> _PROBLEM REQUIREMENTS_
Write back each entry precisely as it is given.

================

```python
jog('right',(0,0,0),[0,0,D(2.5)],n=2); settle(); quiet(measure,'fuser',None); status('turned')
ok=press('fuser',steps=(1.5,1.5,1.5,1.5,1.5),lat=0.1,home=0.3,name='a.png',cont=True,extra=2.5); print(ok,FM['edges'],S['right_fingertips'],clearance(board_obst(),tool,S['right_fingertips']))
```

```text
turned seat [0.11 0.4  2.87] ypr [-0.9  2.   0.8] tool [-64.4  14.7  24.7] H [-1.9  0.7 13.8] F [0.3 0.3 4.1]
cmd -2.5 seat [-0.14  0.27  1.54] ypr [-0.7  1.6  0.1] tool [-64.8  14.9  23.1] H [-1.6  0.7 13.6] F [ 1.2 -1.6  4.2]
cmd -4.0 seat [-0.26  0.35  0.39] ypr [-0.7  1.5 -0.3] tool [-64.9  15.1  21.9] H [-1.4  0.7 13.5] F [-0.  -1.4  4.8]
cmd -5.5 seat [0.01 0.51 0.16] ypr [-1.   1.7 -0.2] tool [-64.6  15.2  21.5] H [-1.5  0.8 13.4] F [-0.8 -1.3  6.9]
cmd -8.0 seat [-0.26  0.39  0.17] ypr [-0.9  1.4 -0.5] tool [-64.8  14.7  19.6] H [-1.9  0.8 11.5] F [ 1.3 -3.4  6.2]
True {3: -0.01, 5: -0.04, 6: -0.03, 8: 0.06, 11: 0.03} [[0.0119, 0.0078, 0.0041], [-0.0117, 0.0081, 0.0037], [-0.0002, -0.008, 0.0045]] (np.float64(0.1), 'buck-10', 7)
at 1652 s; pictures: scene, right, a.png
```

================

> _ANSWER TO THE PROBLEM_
```python
jog('right',(0,0,0),[0,0,D(2.5)],n=2); settle(); quiet(measure,'fuser',None); status('turned')
ok=press('fuser',steps=(1.5,1.5,1.5,1.5,1.5),lat=0.1,home=0.3,name='a.png',cont=True,extra=2.5); print(ok,FM['edges'],S['right_fingertips'],clearance(board_obst(),tool,S['right_fingertips']))
```

```text
turned seat [0.11 0.4  2.87] ypr [-0.9  2.   0.8] tool [-64.4  14.7  24.7] H [-1.9  0.7 13.8] F [0.3 0.3 4.1]
cmd -2.5 seat [-0.14  0.27  1.54] ypr [-0.7  1.6  0.1] tool [-64.8  14.9  23.1] H [-1.6  0.7 13.6] F [ 1.2 -1.6  4.2]
cmd -4.0 seat [-0.26  0.35  0.39] ypr [-0.7  1.5 -0.3] tool [-64.9  15.1  21.9] H [-1.4  0.7 13.5] F [-0.  -1.4  4.8]
cmd -5.5 seat [0.01 0.51 0.16] ypr [-1.   1.7 -0.2] tool [-64.6  15.2  21.5] H [-1.5  0.8 13.4] F [-0.8 -1.3  6.9]
cmd -8.0 seat [-0.26  0.39  0.17] ypr [-0.9  1.4 -0.5] tool [-64.8  14.7  19.6] H [-1.9  0.8 11.5] F [ 1.3 -3.4  6.2]
True {3: -0.01, 5: -0.04, 6: -0.03, 8: 0.06, 11: 0.03} [[0.0119, 0.0078, 0.0041], [-0.0117, 0.0081, 0.0037], [-0.0002, -0.008, 0.0045]] (np.float64(0.1), 'buck-10', 7)
at 1652 s; pictures: scene, right, a.png
```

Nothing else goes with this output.